Once in the blue moon: introducing Many Voices Speak

Neu Once in the blue moon: introducing Many Voices Speak

This Stockholm-rooted newcomer found escape in the country for her debut EP ‘Away All the Time’, which hints at Angel Olsen, The War on Drugs and imminent stardom.

When a new artist releases a cover, they usually don’t dig too deeply into the well of the past for source material. Typically, putting a spin on something still firmly mounted in the chart hierarchy is a safe way to have your unique voice heard without deviating too far from the norm.

That’s decidedly not what Swedish singer-songwriter Many Voices Speak (Matilda Mård) did when she released a cover of Blue Moon,’ a syrupy doo-wop ballad originally by Richard Rodgers and Lorenz Hart. The song’s gone through many iterations over the years which mostly either try too hard to create distance from the original or simply don’t change enough to be compelling.

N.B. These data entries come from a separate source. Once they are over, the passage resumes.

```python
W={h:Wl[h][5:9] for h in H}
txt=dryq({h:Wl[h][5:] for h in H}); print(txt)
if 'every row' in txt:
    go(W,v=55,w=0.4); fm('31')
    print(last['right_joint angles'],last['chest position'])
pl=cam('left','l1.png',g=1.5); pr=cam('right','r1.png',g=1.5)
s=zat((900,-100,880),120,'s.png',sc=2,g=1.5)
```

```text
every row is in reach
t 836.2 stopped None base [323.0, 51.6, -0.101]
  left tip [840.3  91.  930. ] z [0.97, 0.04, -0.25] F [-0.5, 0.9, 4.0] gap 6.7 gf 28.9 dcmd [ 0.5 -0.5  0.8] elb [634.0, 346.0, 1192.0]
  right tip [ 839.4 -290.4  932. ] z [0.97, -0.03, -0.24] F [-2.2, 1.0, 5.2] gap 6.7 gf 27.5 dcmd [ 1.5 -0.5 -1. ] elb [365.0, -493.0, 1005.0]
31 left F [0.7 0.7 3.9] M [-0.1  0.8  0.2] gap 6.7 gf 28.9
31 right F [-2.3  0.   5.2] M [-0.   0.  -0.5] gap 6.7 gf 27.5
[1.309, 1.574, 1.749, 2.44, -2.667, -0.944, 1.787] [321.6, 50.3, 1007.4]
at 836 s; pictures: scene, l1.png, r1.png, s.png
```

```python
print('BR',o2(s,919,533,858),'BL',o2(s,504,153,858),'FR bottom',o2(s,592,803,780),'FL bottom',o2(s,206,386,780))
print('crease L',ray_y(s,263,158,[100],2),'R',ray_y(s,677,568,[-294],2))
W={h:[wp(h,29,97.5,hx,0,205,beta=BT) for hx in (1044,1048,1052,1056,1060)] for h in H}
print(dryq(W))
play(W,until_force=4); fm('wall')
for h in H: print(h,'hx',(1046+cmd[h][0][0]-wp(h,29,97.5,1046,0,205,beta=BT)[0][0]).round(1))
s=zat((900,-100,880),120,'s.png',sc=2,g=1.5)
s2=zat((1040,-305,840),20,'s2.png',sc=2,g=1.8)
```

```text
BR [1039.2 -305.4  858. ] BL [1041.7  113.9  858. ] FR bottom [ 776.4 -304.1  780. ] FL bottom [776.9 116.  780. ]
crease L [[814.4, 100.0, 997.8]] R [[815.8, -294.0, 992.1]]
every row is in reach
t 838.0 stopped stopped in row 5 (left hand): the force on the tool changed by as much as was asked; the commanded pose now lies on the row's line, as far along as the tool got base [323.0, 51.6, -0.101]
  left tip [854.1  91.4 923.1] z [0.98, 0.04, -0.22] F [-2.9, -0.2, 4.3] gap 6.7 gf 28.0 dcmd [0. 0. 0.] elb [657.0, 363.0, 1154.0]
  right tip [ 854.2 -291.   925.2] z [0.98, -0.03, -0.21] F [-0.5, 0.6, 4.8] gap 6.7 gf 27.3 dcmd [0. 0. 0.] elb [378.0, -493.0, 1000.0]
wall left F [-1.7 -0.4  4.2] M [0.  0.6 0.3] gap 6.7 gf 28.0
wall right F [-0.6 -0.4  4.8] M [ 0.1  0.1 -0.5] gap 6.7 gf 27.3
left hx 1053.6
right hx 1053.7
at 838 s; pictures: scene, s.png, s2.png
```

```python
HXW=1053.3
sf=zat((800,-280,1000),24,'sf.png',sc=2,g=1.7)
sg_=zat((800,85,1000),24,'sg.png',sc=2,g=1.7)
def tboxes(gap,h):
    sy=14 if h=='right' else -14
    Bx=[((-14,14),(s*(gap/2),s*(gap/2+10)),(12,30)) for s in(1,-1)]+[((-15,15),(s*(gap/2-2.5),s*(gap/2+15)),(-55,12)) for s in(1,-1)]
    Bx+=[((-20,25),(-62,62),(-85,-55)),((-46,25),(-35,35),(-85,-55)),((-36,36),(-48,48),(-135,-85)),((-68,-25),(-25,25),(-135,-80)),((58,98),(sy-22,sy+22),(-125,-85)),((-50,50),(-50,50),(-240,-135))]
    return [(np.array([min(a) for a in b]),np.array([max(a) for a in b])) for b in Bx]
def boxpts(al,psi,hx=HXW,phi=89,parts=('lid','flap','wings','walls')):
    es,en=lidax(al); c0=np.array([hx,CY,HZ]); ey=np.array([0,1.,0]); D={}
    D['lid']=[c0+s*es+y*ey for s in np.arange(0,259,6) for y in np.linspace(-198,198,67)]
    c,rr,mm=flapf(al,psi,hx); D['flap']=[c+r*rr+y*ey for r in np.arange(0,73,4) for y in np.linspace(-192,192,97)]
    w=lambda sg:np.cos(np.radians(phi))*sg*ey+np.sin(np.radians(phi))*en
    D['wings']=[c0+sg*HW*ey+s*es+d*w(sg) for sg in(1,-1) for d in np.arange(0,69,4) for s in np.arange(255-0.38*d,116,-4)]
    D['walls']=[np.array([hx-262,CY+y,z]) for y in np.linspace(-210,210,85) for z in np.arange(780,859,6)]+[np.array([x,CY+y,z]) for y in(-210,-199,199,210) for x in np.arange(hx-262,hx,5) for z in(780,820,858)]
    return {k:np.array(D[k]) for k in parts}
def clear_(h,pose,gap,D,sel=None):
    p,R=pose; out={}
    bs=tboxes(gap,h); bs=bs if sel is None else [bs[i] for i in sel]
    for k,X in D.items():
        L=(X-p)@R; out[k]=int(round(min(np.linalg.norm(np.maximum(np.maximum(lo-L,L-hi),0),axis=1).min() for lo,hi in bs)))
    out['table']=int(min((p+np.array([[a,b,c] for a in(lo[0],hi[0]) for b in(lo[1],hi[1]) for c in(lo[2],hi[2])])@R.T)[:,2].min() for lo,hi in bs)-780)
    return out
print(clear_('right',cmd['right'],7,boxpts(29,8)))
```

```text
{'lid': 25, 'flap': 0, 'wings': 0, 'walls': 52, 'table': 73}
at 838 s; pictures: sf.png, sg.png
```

Mård’s version feels like a new creation, informed by a pervasive sense of nostalgia but also a glimmer of hope. In some fictional Netflix-approved music industry drama, this would be the song Mård is singing when she’s discovered in a musty club in the middle of nowhere, before being rocketed to stardom. It’s a stunning and intimate turn from Mård, and one that makes even more sense when compared to her debut EP, ‘Away for All Time’.

The result of a move from Stockholm to the comparatively bucolic Borlänge (a town in central Sweden with a population of roughly 40,000), ‘Away for All Time’ feels like a deep inhale of fresh air after too much time in the city. It’s spacious, sweeping, and sentimental, a graceful project anchored by Mård’s mesmerizing vocals.

Ahead of its release, Many Voices Speak took some time to chat with DIY.

Could you tell me a bit about your musical background and how Many Voices Speak came to be?

I started kind of late writing songs in a serious way. I’d graduated from school and I had a lot of focus on, just singing and having fun with music. Then in my late teens I started to write and music became serious in a different way. It started to be kind of therapy for me in a different way, it had been that in a more primitive way as a kid, but now it was like writing and processing things. I started to write a lot and didn’t care about the result as much. I was putting every demo out on the Internet.

I came to a turning point in that thing too, where I felt like I had sorted things out now, and I wanted to go deeper into music making, and got interested in arrangements, and producing, and soundscapes.

To record the EP you left Stockholm and moved to Borlänge. What prompted you to do that and how do you think that influenced the EP?

It was a lot about the music that made me move. I felt like Stockholm had made me – both as a person and a musician – kind of indifferent. I needed to experience a kind of collision with something really unknown… There were no distractions, it was like being 12 again, where there’s nothing to do in your hometown so you discover music. I had to create that environment for myself.

What would you say is the biggest difference between what you were writing in Stockholm and what you wrote in Borlänge?

In Stockholm it was a lot about just relationships and heartbreaks. I didn’t care that much for it to be interesting for someone else, it was just therapy for myself. When I was in Borlänge it was more about wanting to discover things. Musically I wanted to make more out of the songs and I think I was fed up with digging into love stories. I’d come to a point where there was so much more in the world to reflect about than the last relationship.

The trip to Borlänge really made me value music again. I had kind of lost that for those last few years in Stockholm. I live in Stockholm now but I feel like a country person. I appreciate living in a big city now more than before when I was indifferent, like I said.

How did ‘Video Child’ come together?

It was the first song that I actually put a lot of work in, compared to how nonchalant I was when I was writing songs earlier. It’s about a friendship from very long ago. I was reconnecting to someone I didn’t have contact with anymore. It was a nice feeling giving life to that friendship again but through a song.

‘Blue Moon’

What made you decide to cover ‘Blue Moon’?

I’m very drawn to finding unexpected beauty in things. I think that runs through a lot of things [I do], like finding vintage clothes or a very nice café in a not nice village.

Who did you listen to while you were recording for this EP?

I think this is absolutely the hardest question. I’m actually a really bad music listener, especially when I’m in the writing process. I’m very selective with my influences… when I’m writing it has to be very far from the sound and genre that I’m in. So I’d say it’s a selection of Patsy Cline, very old songs like ‘Moon River,’ I have put together a playlist called ‘Hollywood’ that all sound like ‘90s Hollywood movies. But I’m kind of afraid of taking in too many influences actually.

What kind of impression do you hope this EP to leave on people who may be just discovering Many Voices Speak?

I want people to feel included when they listen to my songs, and maybe that’s why I have themes that are kind of timeless, and that they’re all kind of stories that many people can relate to. I really like protecting that kind of sentimental theme, a lot of popular music today is very ‘YOLO’ and that has a good impact on people, but myself I really like to feel sentimental sometimes in connection to music, and I feel like I’m a protector of that kind of expression, and that it’s okay to feel sad and reflect about things.

Many Voices Speak's 'Away for All Time' EP is out now.